Ina console application, passing _P_OVERLAY
to a spawn
function (which has the same effect as calling exec
), destroys the current process.
This would be the desired behavior if it were not for the fact that doing so causes the calling process (which is often cmd.exe
) to assume its callee has returned, whereas in reality the spawned sub-process of that callee is still running and therefore the caller should wait for that callee to terminate before continuing to use the console.
So, if the caller is cmd.exe
(the command prompt), what happens is that as soon as the callee spawns the sub-process, the user is immediately prompted with the C:\Users\User>
prompt, and becomes free to type in more commands, even though the sub-process is still running.

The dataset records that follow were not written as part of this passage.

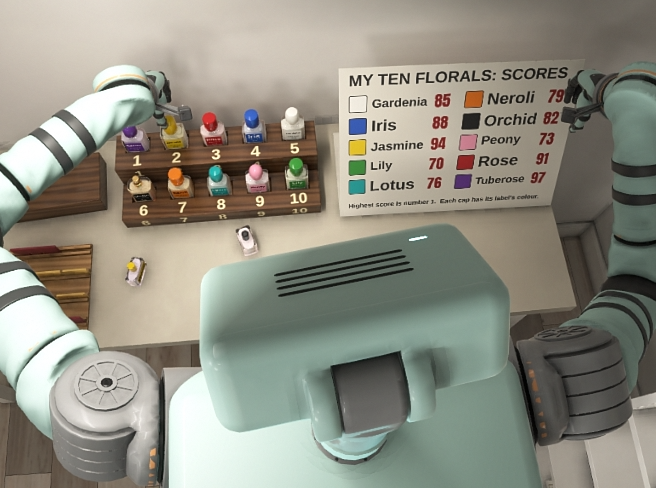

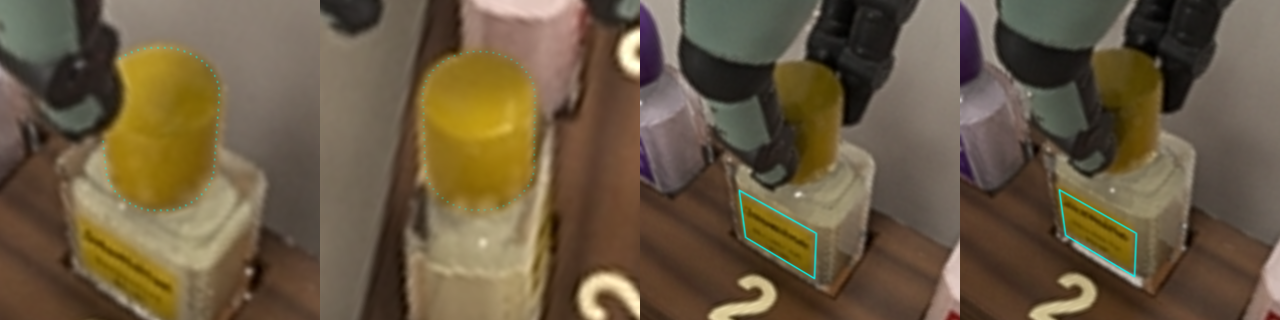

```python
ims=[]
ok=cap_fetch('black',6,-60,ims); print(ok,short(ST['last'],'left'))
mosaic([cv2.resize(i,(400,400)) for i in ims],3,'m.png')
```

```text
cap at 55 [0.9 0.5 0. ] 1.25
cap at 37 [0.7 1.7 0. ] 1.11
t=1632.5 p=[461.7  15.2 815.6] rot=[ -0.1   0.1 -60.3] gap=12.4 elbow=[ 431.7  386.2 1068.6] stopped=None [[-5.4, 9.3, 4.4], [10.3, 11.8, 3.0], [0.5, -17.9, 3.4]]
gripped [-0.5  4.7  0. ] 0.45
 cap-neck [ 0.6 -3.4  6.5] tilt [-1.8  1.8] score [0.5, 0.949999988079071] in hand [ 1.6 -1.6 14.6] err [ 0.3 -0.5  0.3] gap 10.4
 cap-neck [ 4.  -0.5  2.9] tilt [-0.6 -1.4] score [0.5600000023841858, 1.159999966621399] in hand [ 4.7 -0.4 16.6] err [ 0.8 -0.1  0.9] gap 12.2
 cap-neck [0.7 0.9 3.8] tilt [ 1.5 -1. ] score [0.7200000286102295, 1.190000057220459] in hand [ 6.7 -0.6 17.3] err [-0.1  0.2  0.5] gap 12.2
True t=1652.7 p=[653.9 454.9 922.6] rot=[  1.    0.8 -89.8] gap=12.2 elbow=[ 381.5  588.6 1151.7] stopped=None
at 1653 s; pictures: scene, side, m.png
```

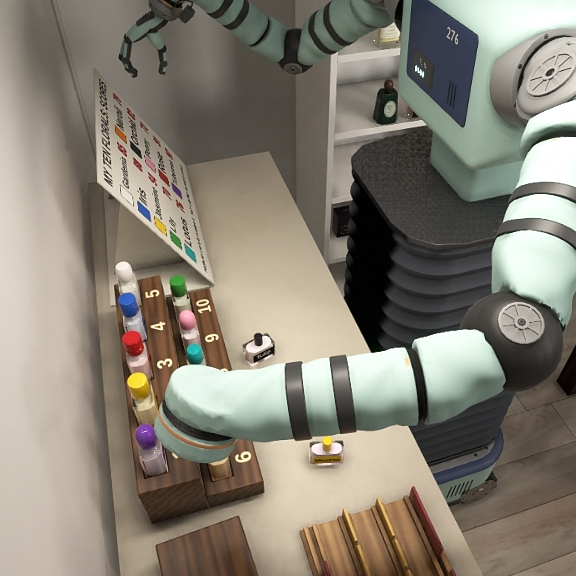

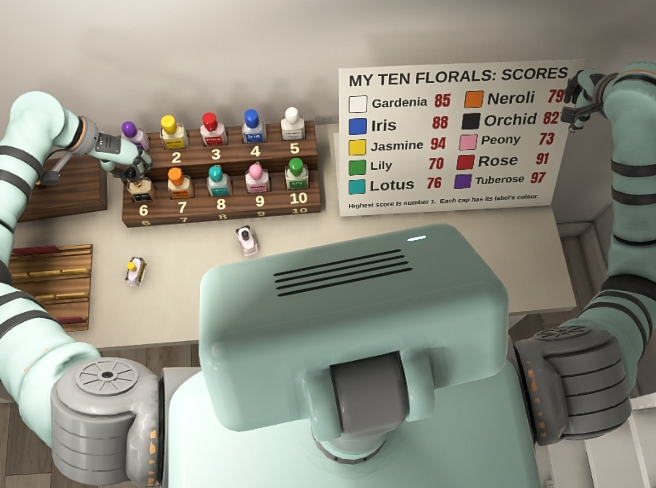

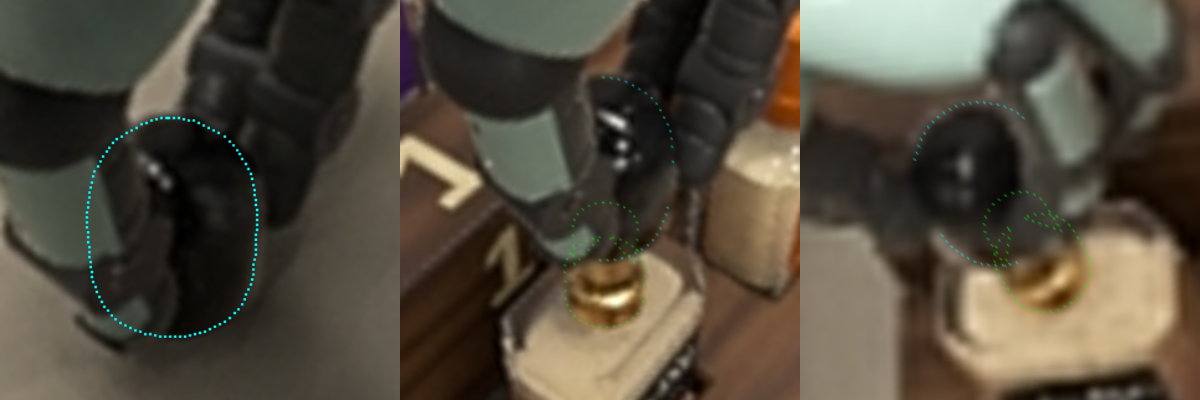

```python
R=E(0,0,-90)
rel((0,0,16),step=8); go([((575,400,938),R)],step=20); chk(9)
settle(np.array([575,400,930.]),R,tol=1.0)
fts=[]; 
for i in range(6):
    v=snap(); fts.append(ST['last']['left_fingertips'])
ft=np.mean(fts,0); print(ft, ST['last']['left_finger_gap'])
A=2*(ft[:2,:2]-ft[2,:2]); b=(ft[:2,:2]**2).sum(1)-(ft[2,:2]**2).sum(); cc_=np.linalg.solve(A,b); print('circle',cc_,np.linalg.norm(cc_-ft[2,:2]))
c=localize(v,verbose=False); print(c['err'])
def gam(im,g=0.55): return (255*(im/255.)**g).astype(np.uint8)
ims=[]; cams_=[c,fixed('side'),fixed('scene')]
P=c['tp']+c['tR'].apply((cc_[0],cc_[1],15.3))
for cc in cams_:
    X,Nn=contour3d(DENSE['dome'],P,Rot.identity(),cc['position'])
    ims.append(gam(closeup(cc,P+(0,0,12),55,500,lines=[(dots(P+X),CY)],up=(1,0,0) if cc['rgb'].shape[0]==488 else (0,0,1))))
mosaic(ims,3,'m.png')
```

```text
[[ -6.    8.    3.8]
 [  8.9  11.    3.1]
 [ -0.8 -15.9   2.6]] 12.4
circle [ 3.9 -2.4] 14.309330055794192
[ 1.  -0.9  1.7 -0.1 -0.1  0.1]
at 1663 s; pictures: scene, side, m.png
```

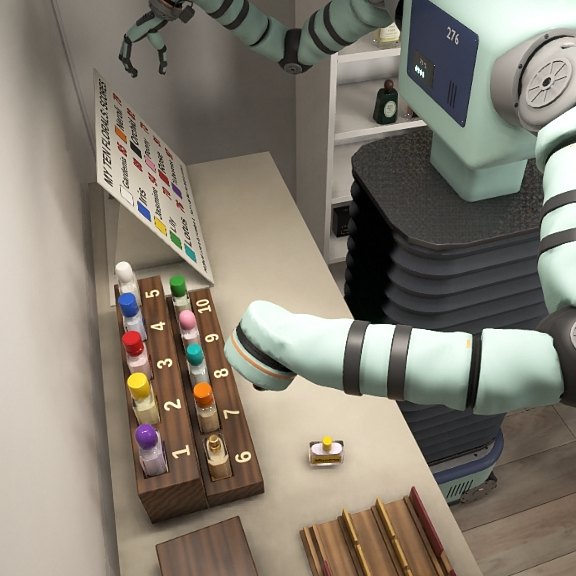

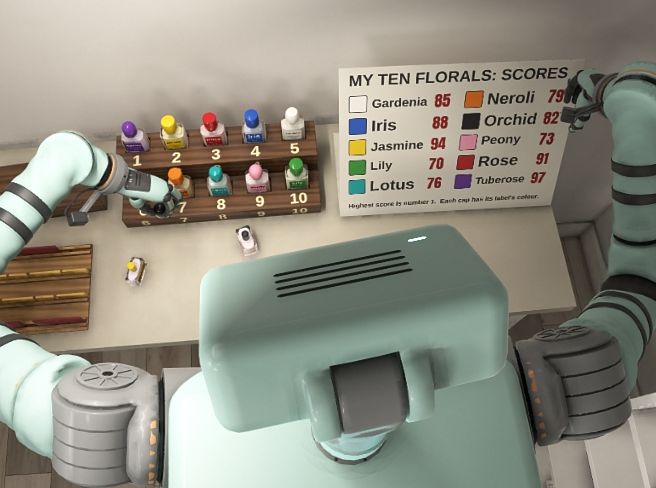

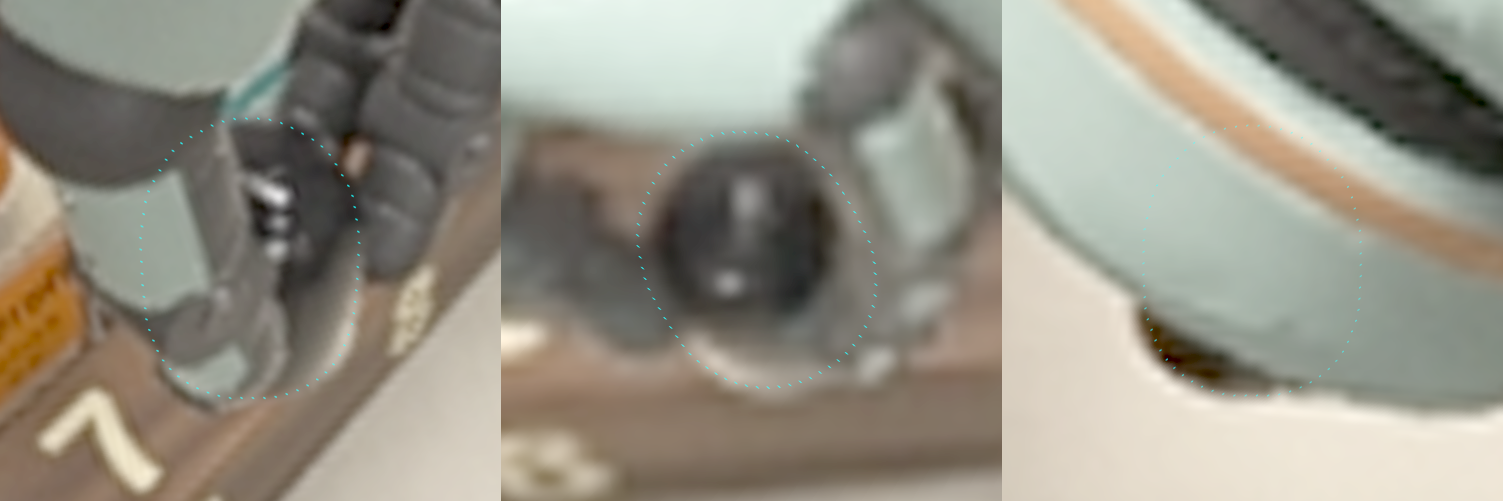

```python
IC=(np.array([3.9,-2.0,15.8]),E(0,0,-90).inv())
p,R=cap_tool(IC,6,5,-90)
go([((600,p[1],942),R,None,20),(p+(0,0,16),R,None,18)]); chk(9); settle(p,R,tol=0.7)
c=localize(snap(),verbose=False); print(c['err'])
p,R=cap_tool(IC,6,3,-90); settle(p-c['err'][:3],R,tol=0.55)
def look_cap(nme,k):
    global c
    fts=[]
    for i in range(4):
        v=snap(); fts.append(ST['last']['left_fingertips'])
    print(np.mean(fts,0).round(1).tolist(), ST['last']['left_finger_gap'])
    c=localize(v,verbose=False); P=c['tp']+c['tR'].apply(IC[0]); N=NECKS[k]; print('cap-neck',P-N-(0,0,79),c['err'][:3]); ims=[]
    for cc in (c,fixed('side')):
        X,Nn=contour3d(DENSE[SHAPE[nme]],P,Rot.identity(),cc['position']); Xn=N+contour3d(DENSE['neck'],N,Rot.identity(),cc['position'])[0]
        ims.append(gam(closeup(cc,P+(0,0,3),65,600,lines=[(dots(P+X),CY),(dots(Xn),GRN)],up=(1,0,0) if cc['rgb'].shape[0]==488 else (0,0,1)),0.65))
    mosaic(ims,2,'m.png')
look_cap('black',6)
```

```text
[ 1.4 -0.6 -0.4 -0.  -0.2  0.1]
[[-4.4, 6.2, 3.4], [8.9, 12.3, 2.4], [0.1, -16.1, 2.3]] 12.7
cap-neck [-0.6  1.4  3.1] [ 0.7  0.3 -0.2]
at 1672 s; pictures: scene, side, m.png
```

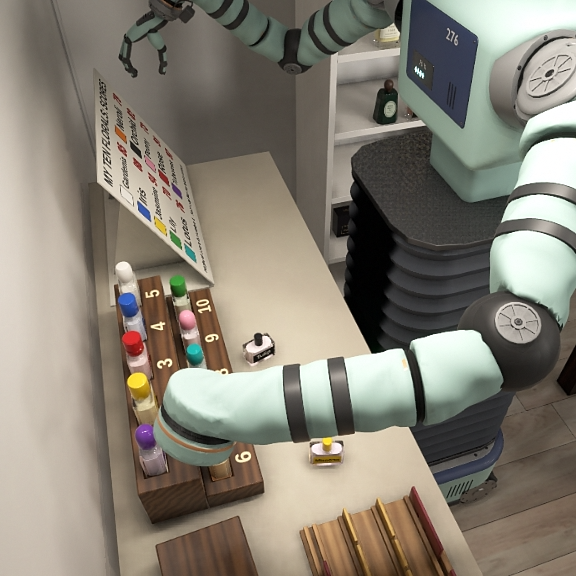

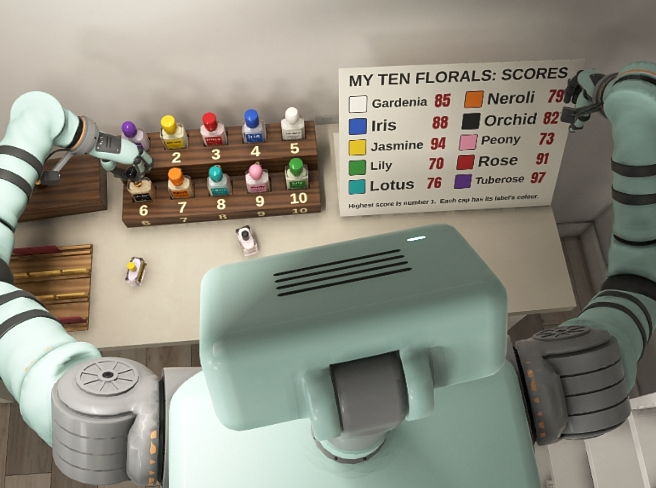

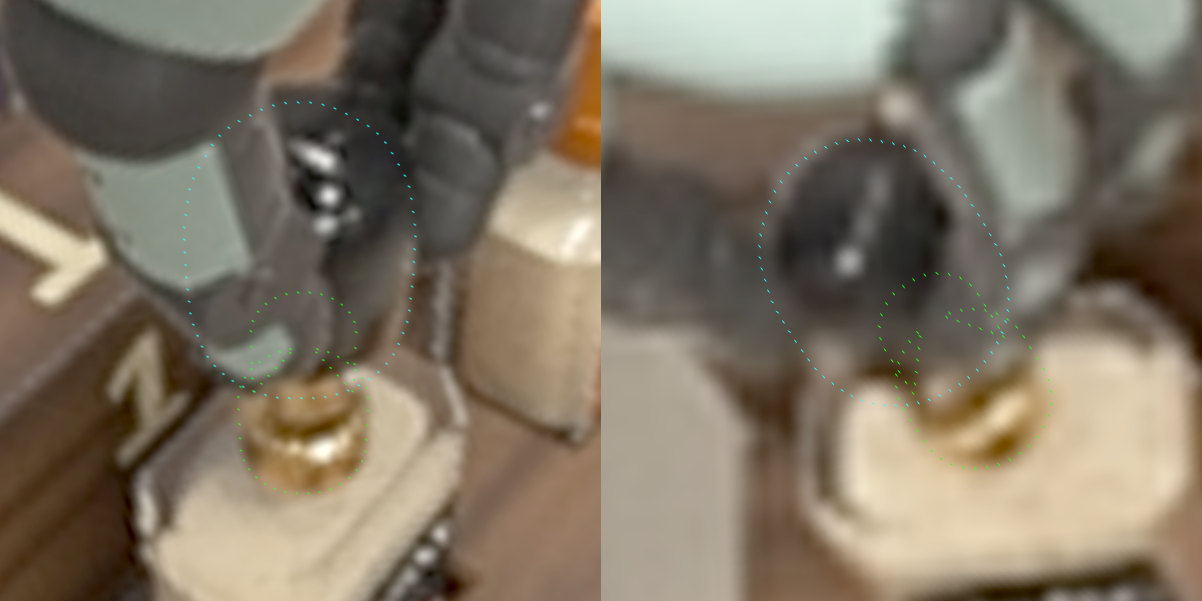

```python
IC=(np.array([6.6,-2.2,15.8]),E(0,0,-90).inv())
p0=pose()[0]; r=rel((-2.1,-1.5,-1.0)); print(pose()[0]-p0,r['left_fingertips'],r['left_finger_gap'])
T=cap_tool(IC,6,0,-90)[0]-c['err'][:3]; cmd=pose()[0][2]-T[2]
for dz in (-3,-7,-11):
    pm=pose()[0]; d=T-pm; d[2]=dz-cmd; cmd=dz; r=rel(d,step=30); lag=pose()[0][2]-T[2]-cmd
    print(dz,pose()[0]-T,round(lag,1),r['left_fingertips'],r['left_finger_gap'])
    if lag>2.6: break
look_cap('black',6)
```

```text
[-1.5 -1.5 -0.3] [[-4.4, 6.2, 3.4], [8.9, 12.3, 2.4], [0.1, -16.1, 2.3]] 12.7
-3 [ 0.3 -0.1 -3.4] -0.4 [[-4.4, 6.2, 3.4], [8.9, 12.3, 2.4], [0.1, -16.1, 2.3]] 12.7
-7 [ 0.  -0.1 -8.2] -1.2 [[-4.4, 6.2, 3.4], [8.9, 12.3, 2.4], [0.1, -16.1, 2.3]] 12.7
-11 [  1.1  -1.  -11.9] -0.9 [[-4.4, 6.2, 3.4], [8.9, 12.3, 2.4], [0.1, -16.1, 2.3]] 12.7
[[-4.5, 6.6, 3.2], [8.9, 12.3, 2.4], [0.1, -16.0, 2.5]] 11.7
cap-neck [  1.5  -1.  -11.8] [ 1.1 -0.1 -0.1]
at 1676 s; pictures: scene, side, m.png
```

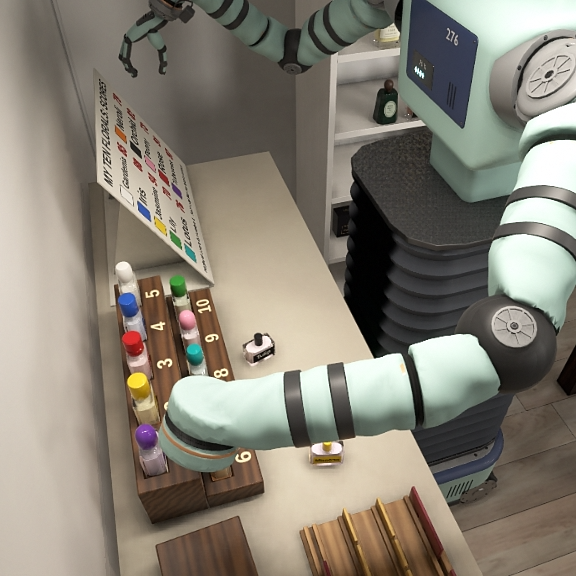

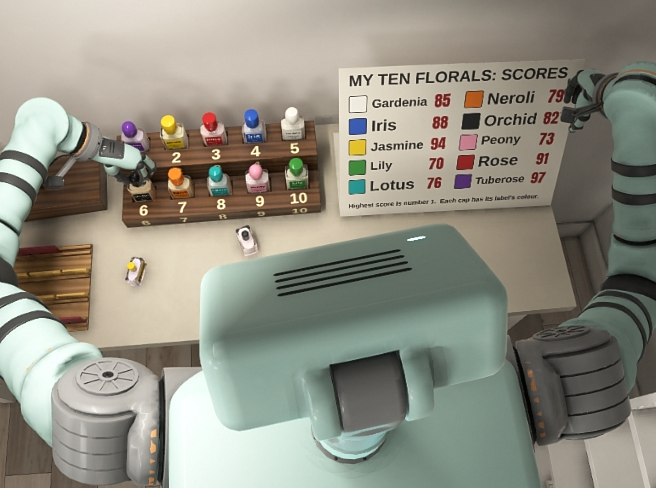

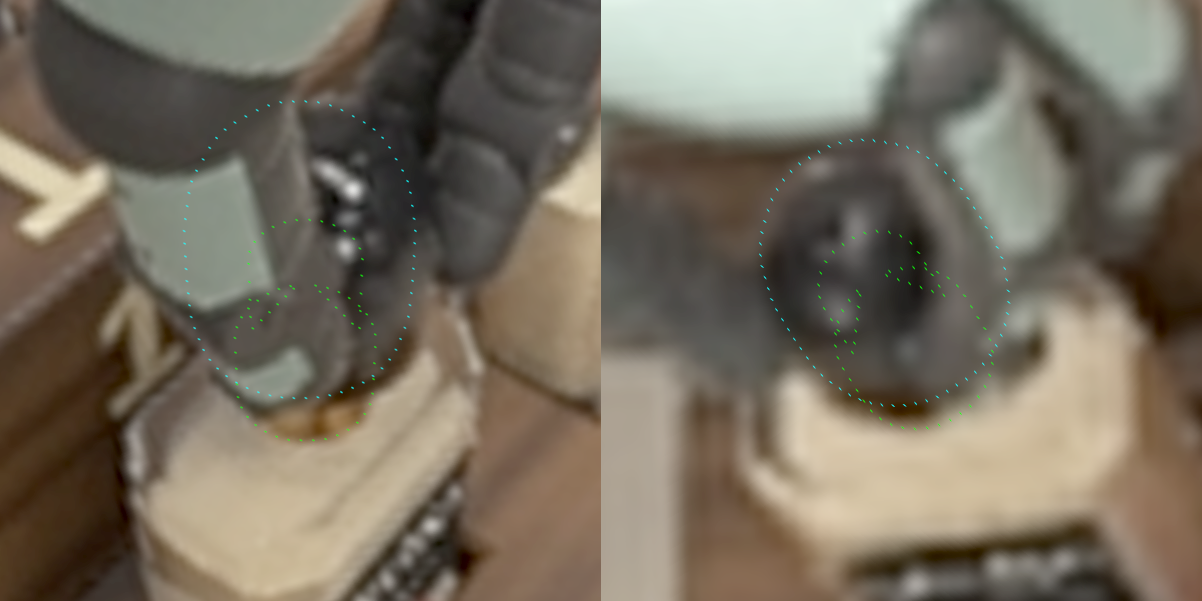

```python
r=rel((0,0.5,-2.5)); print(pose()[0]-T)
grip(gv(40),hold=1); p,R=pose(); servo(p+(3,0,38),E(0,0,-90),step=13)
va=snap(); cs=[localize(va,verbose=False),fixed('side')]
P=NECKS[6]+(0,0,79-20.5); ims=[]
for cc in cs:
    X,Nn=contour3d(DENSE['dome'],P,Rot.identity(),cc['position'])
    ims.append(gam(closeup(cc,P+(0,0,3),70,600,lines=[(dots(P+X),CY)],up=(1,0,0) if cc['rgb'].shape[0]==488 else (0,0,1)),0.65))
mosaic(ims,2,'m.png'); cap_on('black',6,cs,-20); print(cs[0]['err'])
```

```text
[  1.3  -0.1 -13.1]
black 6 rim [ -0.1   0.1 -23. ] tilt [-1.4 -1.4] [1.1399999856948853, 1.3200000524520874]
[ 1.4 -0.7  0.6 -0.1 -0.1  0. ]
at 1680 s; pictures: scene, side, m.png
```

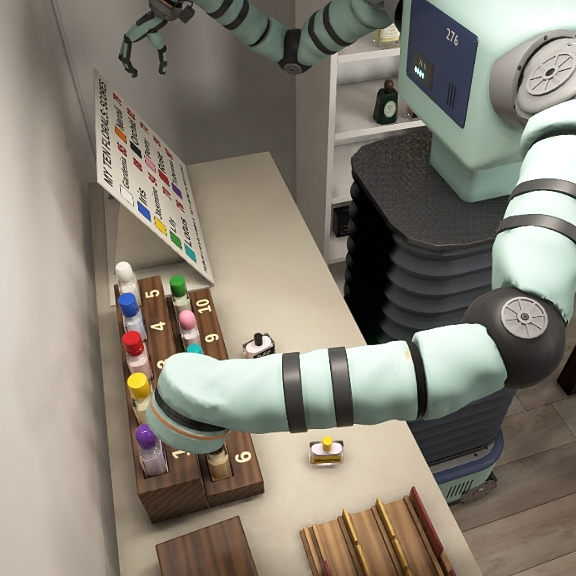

The best solution I have is to avoid terminating the current process until the child has terminated, but I'm wondering: is there any way to have the calling process wait on the spawned sub-processes before continuing when the callee has terminated?
No, there is no way to do this - if you want cmd.exe
to wait for your child to exit, then you need to wait for your child to exit.
The reason is that when cmd.exe
launches your process it receives a process handle; it then waits for that process handle to become signaled. Most other parents (for example, the C runtime library) will behave the same way. Process handles are signaled when the process they refer to exits, and there is no way to change that behaviour.
Workaround: presumably you are using _P_OVERLAY because you're porting from UNIX code. If there is too much code to conveniently change all of the instances to wait for the child before exiting, you could start a child process as soon as your process starts, and run all of the UNIX-based code in the child. In this model, the only thing the top-level process does is to wait for the rest of the process tree to exit. (You can use a job object to keep track of the process tree.)